The ISIS article further explained that once the group acquired a nuclear weapon, it could transport it to West Africa, ship it over to South America and then smuggle it up to the U.S. border, where militants would blend in with the millions of other illegal immigrants trying to get into the U.S. through the porous southern border.

"Perhaps such a scenario is far-fetched but it's the sum of all fears for western intelligence agencies and it's infinitely more possible today than it was just one year ago," the article states. "And if not a nuke, what about a few thousand tons of ammonium nitrate explosive? That's easy enough to make."
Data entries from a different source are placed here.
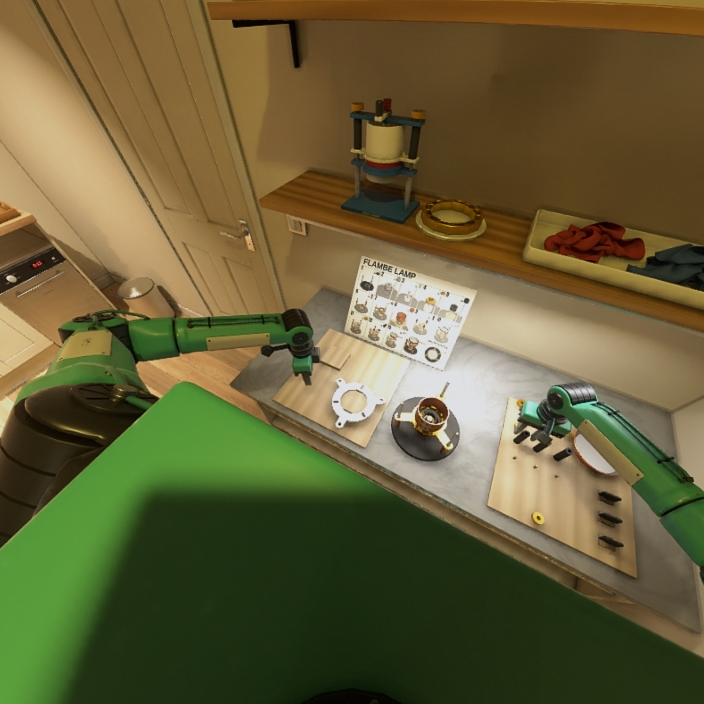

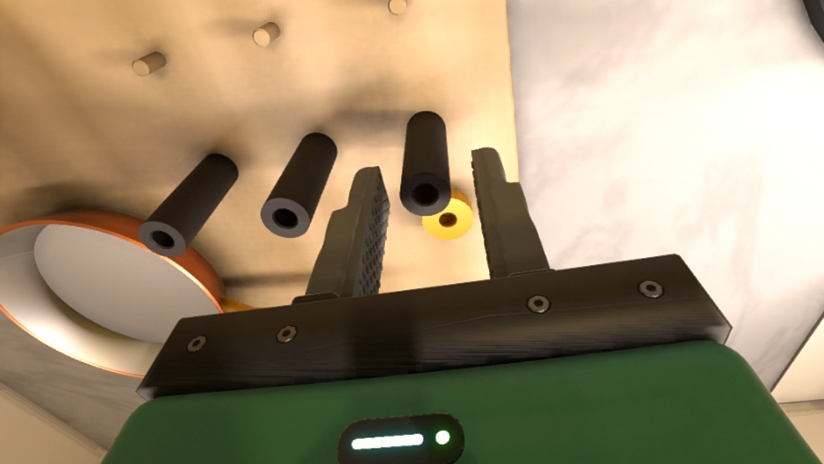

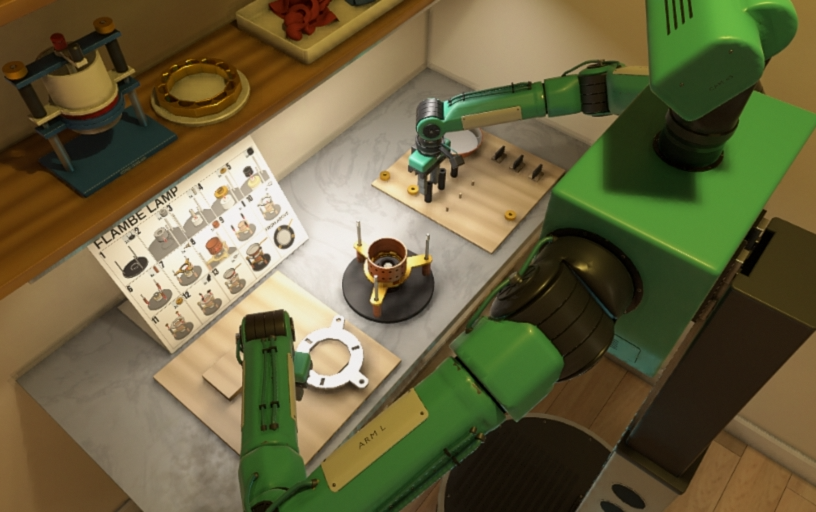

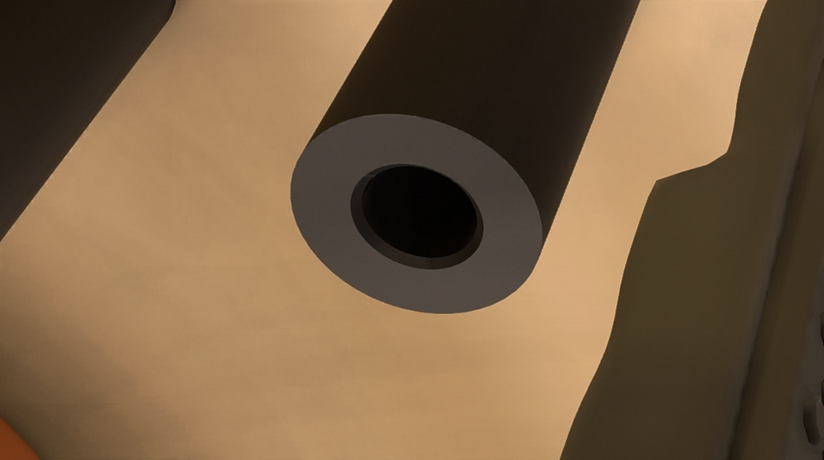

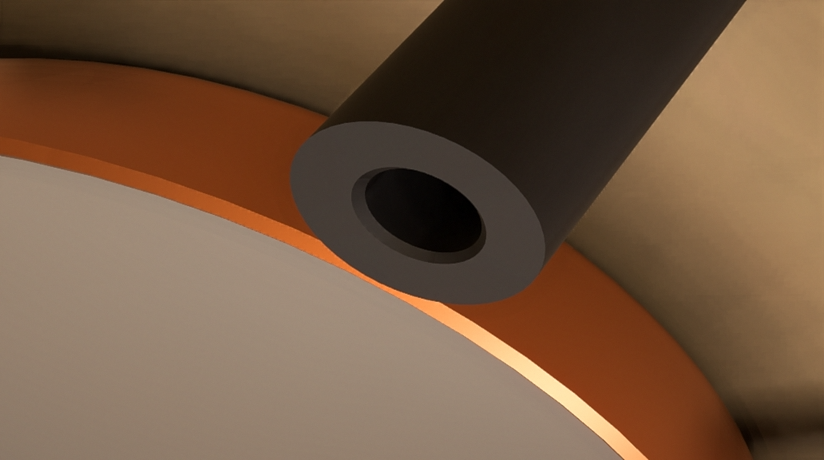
Although Singh thinks it is plausible for ISIS to acquire a nuclear weapon from Pakistan, Anthony Glees, director of University of Buckingham's Centre for Security and Intelligence Studies, said last week that it makes little sense for Pakistan to sell ISIS nuclear weapons.

"It would be suicidal for Pakistan to supply them and suicidal for ISIS to seek to acquire them — it would lead to immediate military intervention," Glees said. "However, it is possible that ISIS might try to acquire nukes from somewhere, but if so, all western intelligence agencies would be on the highest alert to prevent this."

Singh's comments could be an attempt to take the international community's eyes off of the security concerns of India's own nuclear program.

According to Bloomberg, India has been the subject of criticism over its nuclear security, as the Washington-based think tank Nuclear Threat Initiative cited concerns last year over the quantity of India's nuclear material and corruption among government officials.